Your recent article “Nigeria’s herders threatened by farmers” was a classic on journalistic sophistry and victim-blaming.


Just to ferret out a few facts from a farrago of falsehoods, no one is taking land that has been “used by herders for centuries.” The Fulani Herdsmen by their own admission and historical fact invaded northern Nigeria in a jihad in 1804. The lands in question have always belonged to indigenous farming tribes many of whom successfully resisted the Islamic jihadi invaders and remained pagan until the ultimately became Christian when the British colonialist came in.
To claim that the herders always grazed here and ignore the preexistence of the indigenous communities raises a question - if there were only herders in these lands, what were the people eating or were there no people there? Farmers logically existed before herders. This is no “chicken or egg first” conundrum.

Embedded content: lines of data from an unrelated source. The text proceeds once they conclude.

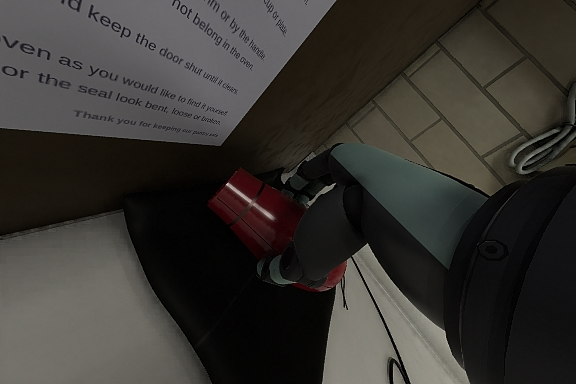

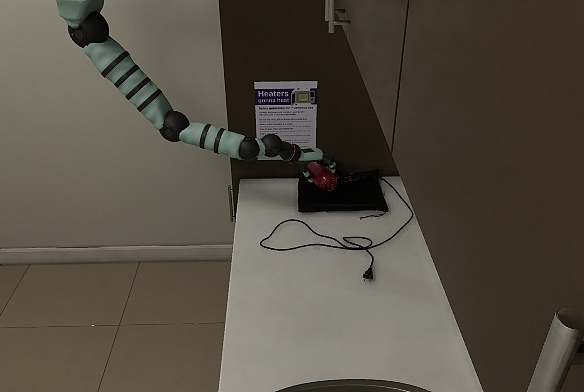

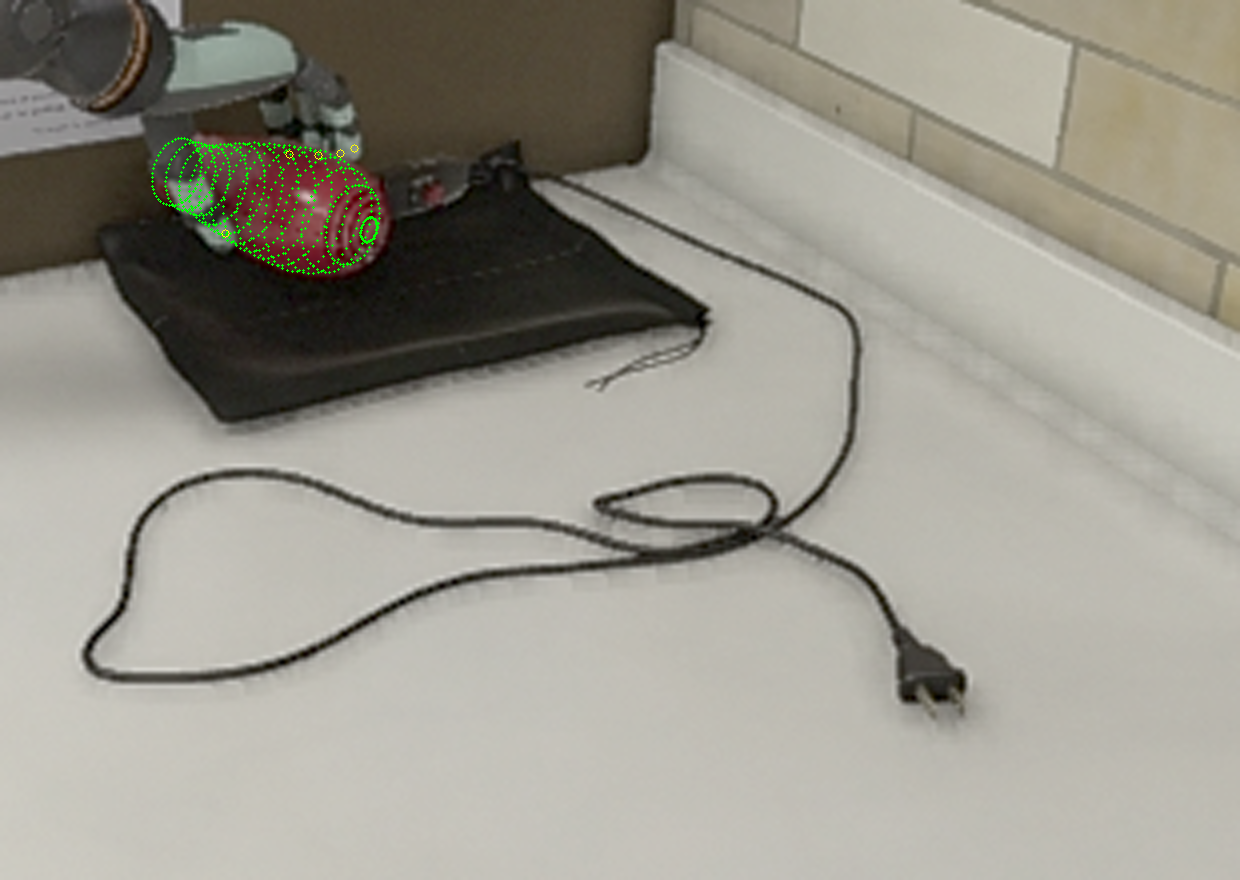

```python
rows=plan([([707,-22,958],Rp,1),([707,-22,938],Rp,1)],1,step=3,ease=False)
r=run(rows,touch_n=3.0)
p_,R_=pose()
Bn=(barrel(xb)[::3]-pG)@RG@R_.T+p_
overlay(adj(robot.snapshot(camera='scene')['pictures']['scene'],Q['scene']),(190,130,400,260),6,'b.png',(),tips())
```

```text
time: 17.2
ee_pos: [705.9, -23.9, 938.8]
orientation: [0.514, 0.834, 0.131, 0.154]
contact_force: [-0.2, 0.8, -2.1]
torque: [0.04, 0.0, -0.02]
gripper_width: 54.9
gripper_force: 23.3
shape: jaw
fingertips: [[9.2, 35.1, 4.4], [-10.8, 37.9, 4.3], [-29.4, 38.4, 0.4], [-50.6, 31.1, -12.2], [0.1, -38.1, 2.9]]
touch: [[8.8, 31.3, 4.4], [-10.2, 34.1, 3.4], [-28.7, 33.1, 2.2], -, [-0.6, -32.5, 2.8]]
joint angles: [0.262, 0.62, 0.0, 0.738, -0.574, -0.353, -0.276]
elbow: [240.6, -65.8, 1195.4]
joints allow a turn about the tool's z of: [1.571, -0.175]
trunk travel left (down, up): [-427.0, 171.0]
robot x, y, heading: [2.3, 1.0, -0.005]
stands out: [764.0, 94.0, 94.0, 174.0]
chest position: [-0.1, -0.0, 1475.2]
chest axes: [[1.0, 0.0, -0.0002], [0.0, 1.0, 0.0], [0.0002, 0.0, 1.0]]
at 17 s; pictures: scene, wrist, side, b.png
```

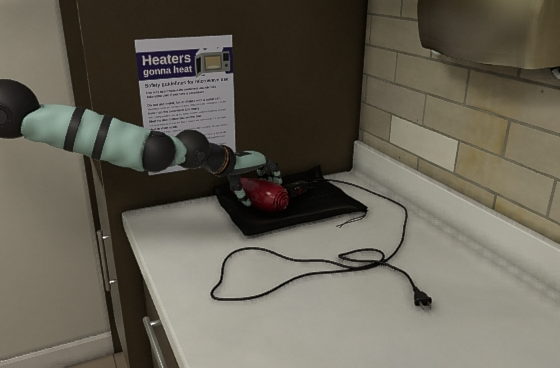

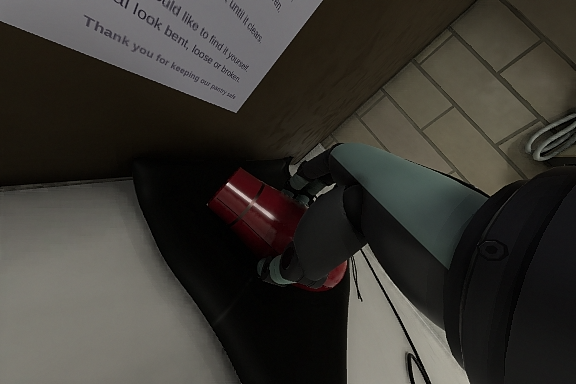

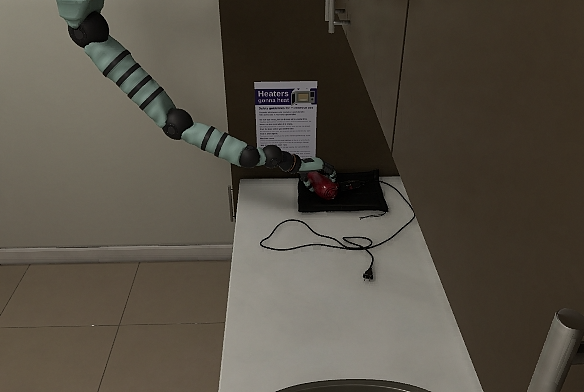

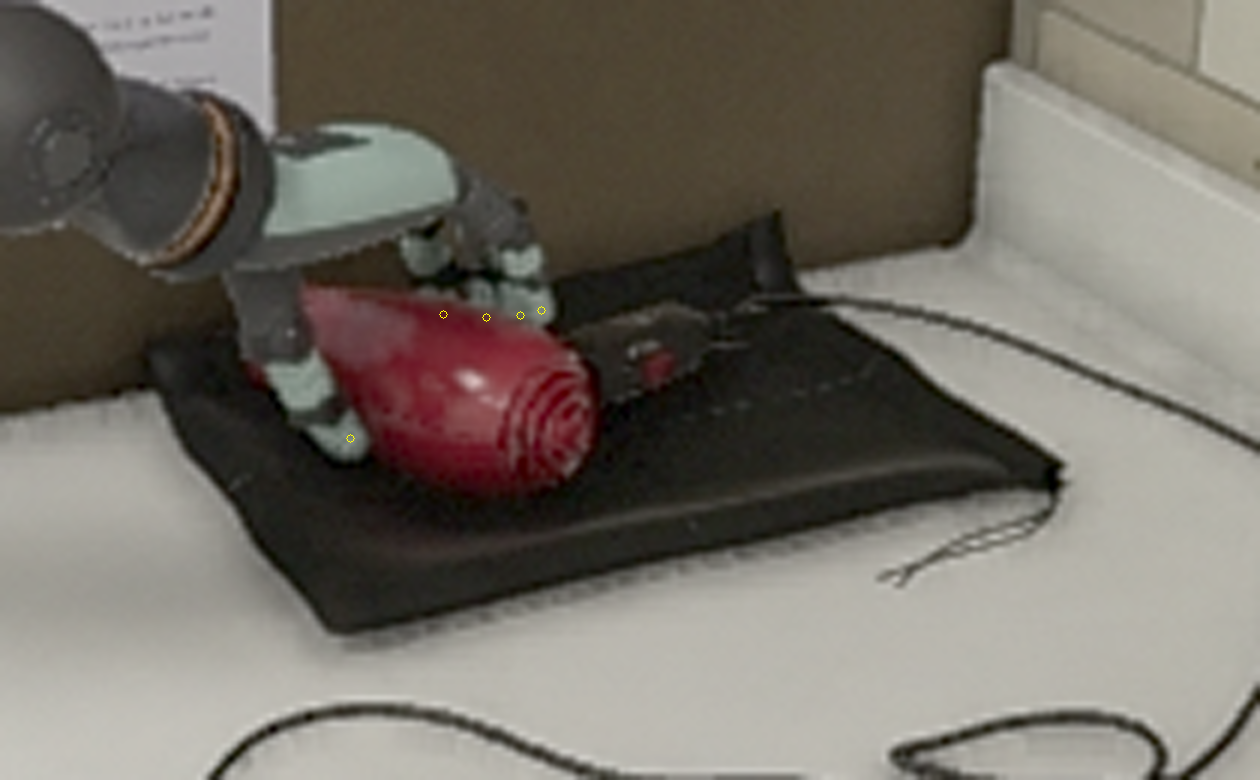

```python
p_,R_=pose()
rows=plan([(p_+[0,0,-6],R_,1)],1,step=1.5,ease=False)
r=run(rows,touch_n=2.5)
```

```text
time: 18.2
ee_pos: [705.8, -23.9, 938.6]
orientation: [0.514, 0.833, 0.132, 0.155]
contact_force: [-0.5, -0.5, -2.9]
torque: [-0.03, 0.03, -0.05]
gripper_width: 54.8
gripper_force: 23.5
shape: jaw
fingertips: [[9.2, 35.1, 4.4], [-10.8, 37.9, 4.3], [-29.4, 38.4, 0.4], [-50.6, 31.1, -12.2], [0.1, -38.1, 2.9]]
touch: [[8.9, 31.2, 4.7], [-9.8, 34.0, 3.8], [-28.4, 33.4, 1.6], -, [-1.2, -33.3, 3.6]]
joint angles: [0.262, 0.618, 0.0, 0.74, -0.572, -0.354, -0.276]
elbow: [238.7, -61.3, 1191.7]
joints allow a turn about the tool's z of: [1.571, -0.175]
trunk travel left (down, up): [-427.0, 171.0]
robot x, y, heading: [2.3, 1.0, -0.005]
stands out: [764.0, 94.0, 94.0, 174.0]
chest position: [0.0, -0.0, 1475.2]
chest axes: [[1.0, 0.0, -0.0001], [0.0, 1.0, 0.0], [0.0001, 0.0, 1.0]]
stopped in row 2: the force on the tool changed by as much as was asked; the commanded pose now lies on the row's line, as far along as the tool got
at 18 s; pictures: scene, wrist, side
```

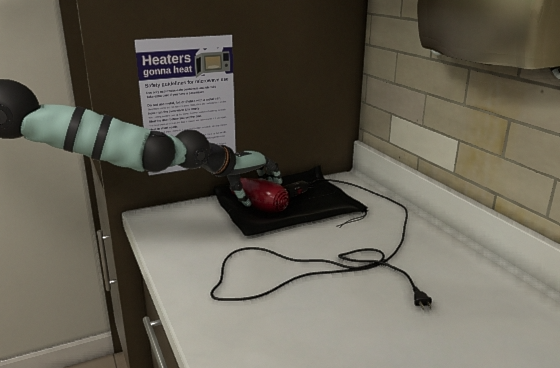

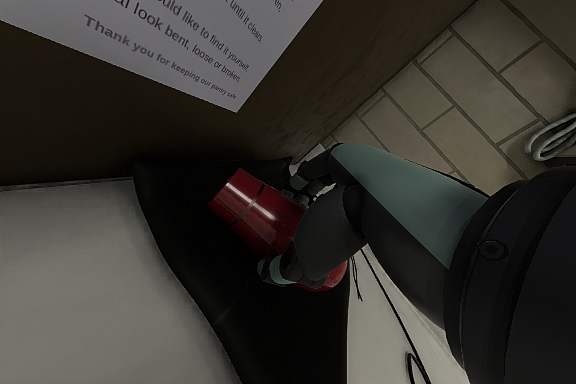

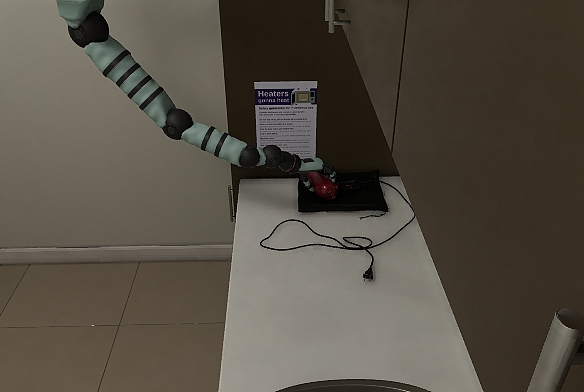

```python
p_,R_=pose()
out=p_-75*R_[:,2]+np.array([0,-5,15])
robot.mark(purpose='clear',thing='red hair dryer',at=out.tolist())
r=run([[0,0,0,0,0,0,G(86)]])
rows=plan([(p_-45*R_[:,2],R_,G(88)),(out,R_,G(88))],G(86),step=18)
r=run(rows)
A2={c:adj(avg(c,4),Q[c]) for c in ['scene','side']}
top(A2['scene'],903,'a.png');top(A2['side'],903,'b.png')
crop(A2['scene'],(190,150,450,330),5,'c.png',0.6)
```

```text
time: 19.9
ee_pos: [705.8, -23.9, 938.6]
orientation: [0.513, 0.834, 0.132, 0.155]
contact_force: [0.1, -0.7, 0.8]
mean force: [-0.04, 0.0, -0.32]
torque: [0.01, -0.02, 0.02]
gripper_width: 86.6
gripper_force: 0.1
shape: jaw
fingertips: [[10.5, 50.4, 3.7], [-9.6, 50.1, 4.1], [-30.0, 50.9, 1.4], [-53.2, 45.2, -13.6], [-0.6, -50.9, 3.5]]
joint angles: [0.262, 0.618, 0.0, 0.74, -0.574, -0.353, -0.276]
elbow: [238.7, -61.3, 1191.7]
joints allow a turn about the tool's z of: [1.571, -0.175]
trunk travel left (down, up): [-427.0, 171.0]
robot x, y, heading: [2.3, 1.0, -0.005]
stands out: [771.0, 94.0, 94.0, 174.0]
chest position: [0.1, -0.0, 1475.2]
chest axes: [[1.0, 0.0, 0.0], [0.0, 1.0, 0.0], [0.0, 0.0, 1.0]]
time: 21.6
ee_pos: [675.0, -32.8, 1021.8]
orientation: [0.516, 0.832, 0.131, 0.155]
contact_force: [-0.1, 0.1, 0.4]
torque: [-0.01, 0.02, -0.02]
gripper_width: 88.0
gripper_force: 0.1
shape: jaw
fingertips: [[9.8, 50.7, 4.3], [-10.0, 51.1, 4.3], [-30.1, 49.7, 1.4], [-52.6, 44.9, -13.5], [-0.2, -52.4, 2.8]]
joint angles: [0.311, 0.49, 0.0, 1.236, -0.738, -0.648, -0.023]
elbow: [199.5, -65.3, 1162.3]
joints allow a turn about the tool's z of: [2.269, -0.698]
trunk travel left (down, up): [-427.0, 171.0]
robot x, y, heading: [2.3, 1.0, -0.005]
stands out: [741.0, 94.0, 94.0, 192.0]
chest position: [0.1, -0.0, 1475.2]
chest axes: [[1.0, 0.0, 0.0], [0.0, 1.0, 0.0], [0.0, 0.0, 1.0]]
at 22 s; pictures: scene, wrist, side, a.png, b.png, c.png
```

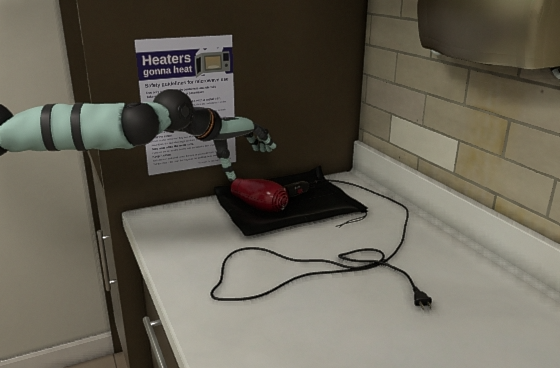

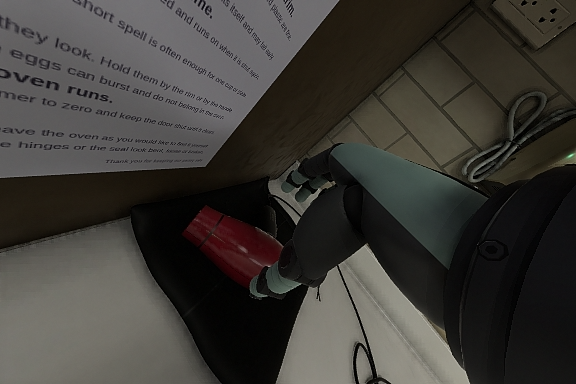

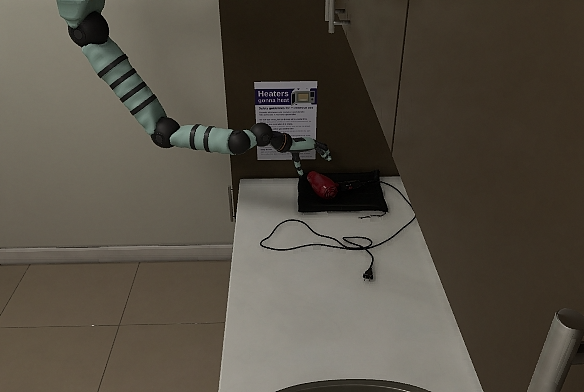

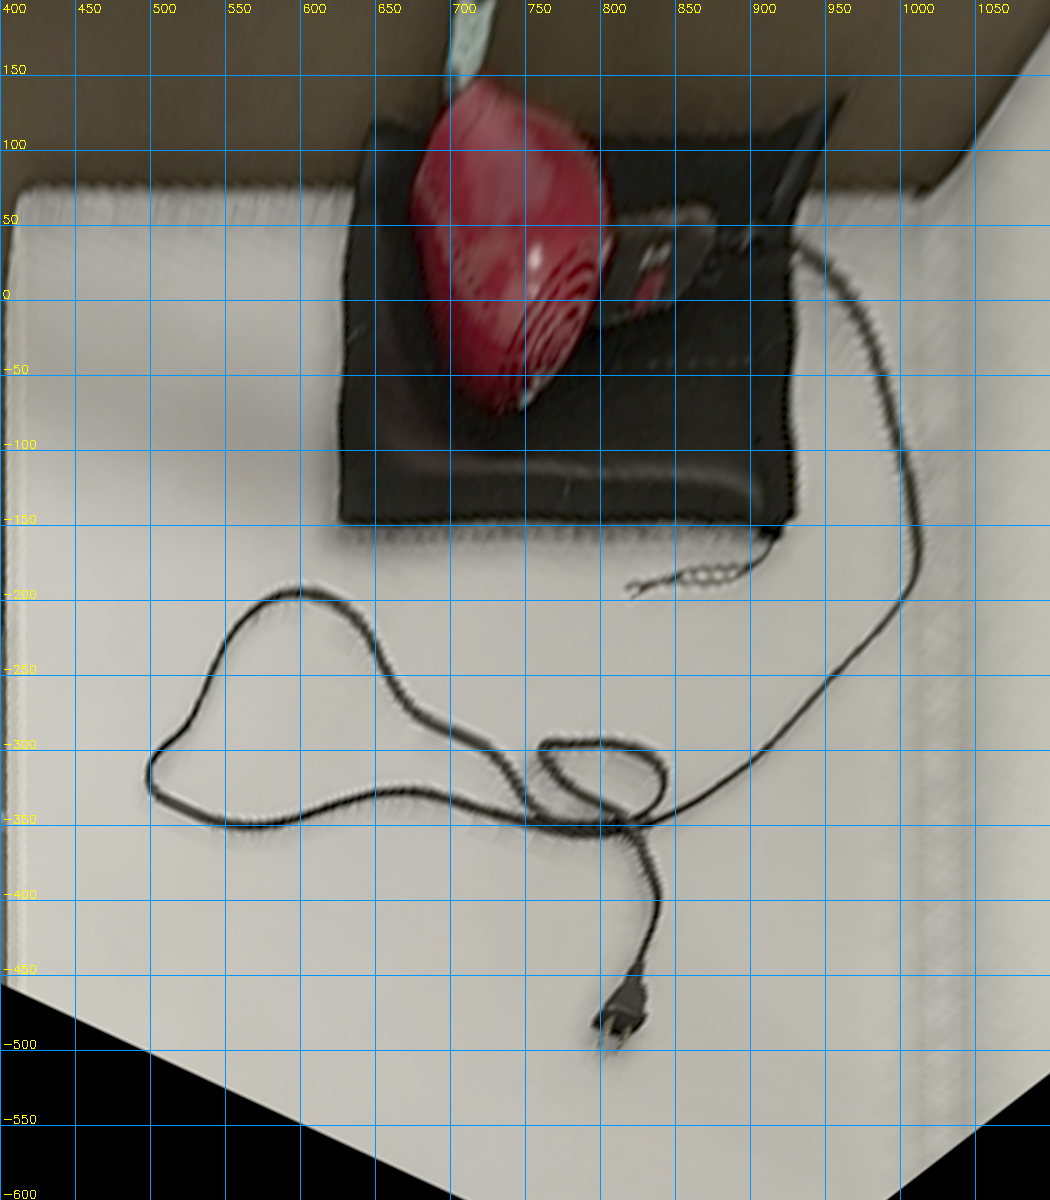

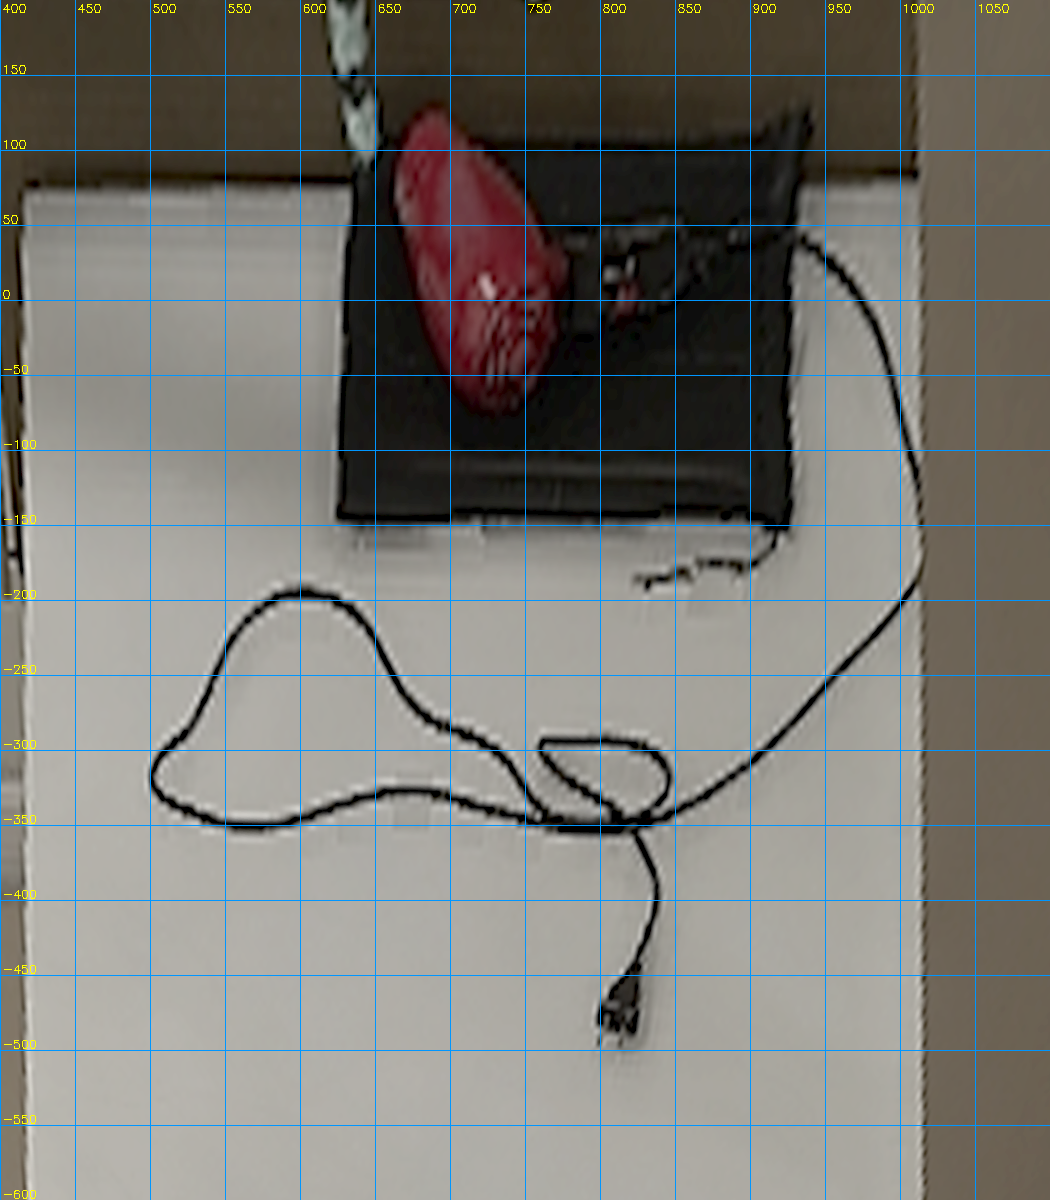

True it’s a veritable “Wild West” in Nigeria’s middle belt but it’s not “vying for land” but home invasions and slashing and burning of communities. It’s not “bloody battles” but horrific massacres!

Relatives of mine were part of the 1,300 people killed in these massacres in the first half of 2018. The youngest of the six of them were a boy and girl aged four and six. Slaughtered in their beds along with over 200 other Christian villagers in June, these certainly were neither battles nor clashes.
A robust debate by the British House of Lords after the massacres in Plateau State, pointed out that out of over 400 violent incidents, farmers were only initiators in 61......

A reductionist claim to climate change belies the overarching jihadists component to the attacks. In May, I attended the mass burial of two priests and 17 of their congregants slain in an unprovoked attack on their church during morning mass - an atrocity that has nothing to do with so-called “competition between humans and cattle for water.” Ironically, one of the priests had posted months earlier on Facebook how scared and vulnerable his community was.

True, there is a natural propensity for friction between farmers and herders across the continent as well. However the horrendous mass murders in Nigeria is beyond the pall and exceeds any fatalities in 50 African countries combined!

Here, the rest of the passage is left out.